For decades they have focused on the device health of the network and made the misguided assumption that if the devices are healthy, then the network is working. This ignores each application's unique network requirements, preventing service delivery goals from being met. In most cases, problems are reported due to configuration conflicts rather than devices that have failed.

In addition, the average global enterprise has hundreds of core applications supported by thousands of multi-vendor network and cloud-connected devices and services with thousands of configuration changes annually across all of them. This generates thousands of trouble tickets per month, each still being individually addressed with manual processes and too often dependent upon a few skilled engineers who solve problems uniquely. And the widespread use of SD-WAN and public and private clouds has made these networks even more complicated and stymied the traditional brute force approach to infrastructure management.

Network Management is Decades out of Date

In an ironic twist, while the underlying network technology at use in service provider and enterprise infrastructures has dramatically advanced over the years, the ongoing management of these networks has not. Network management is still largely a manual, tactical process dependent on the specific operator or engineer's own personal knowledge and experience, using a mix of vendor-specific and homegrown tools, command-line interfaces, and one-off scripts. IT executives have always addressed the challenge of scaling operations by throwing more operators and engineers at the problem. This has provided some relief historically, but with mounting global economic pressures as well as the changing workforce demographics, it is no longer a valid strategy and the continued reliance on it wreaks havoc in the cost structures of delivering IT services, the foundation of every business.

The Covid-19 pandemic both made experienced IT staff harder to find and more costly and provided the opportunity to move more budget into network automation: a 2021 Enterprise Management Associates report found that 91% of IT organizations said business conditions during the pandemic led to a permanent increase in network automation investment. Day 2 Network operations is focused on managing and optimizing networks continuously and can greatly benefit from automation and scalable and repeatable processes to equip the NetOps team in day-to-day network management with a non-linear increase in skilled staff.

A Strategic Approach to Day 2 Network Operations

Day 2 operations must become smarter and less labor-intensive. Rather than managing specific trouble tickets as if they were unique or focusing on maintaining the health of specific devices, strategic and highly effective Day 2 Network Management is centered around maintaining the overall business and application goals, or intents, of the network since it is the application and business services that define actual success, not the health of devices. For example, applications like Voice-over-IP have specific needs of the network that must be met for calls to sound good. Modernizing Day 2 network operations is a fairly simple process once the desire to do so has been established. First, a foundational digital twin of the network can be implemented with auto-discovery and traffic flow in real time. Second, the set of business applications can be identified with the network requirements of each articulated and captured as a required intent. Automation can then be applied to this model to maintain the long list of business intents.

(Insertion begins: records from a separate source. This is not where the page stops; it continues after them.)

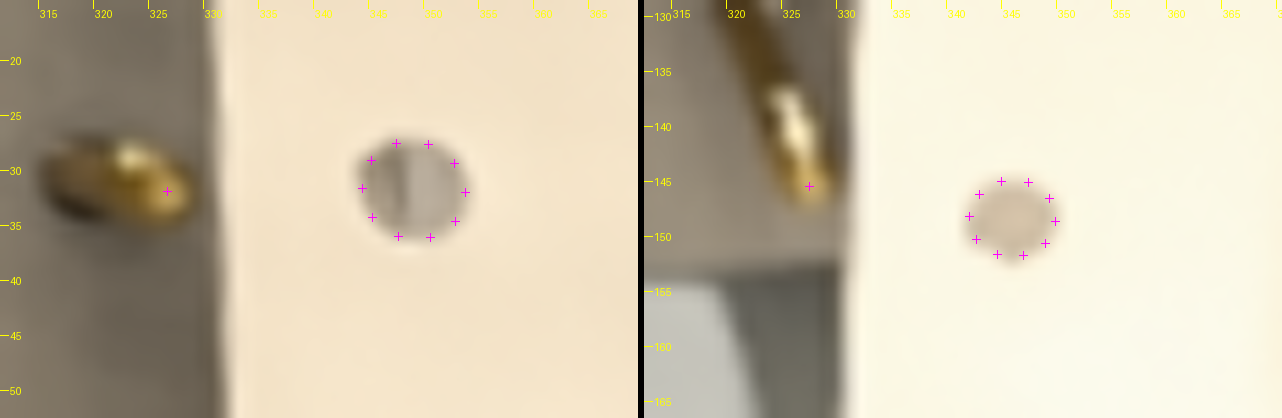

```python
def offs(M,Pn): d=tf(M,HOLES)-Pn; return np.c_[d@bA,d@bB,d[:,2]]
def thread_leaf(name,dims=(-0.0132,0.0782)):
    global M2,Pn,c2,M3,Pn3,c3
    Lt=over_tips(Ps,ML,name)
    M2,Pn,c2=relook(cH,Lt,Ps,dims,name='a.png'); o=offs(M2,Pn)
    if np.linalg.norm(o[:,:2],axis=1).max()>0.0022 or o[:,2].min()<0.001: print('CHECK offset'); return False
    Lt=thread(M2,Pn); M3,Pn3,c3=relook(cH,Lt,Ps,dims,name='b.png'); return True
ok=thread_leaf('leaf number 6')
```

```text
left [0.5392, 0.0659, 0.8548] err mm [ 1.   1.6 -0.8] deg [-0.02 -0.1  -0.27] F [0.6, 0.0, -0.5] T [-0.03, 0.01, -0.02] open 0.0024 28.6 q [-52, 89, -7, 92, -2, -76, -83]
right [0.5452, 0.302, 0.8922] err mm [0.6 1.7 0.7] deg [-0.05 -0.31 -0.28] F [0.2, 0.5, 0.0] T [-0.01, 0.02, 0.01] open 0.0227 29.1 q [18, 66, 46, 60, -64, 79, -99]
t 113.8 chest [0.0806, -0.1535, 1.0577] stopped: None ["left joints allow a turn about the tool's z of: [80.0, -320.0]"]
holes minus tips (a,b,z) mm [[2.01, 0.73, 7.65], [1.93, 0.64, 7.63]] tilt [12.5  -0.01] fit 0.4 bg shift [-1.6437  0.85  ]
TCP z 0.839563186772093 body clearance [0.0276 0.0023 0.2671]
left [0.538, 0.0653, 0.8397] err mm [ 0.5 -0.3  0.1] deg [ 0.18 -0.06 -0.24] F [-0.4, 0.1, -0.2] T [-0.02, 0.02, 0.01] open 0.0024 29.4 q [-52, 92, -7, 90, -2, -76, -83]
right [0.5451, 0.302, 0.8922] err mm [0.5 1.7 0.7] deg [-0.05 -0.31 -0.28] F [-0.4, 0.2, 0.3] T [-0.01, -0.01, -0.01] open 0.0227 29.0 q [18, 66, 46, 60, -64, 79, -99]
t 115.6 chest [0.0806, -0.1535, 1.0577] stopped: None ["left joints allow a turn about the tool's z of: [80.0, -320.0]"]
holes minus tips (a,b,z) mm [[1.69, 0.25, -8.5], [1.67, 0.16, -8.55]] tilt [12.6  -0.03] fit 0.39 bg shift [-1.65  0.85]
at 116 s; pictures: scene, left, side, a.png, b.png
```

The result of this new approach to Day 2 network operations is greater operational efficiency, reduced costs and risk, reduced Mean Time to Recovery, fewer outages, less downtime, and a reduction in needed headcount as the organization grows and expands.

The old way of manual, brute force network management simply can’t keep up with the pace of change in modern networks and the macro changes that have occurred. Now is the time to take a deep hard look at how your operational plan is being executed today and start looking into how automation can be deployed within your operational best practices to reduce the drag. Those organizations that take no action will be faced with rising costs and higher service delivery business risk.

Song Pang is the SVP of Engineering at NetBrain Technologies.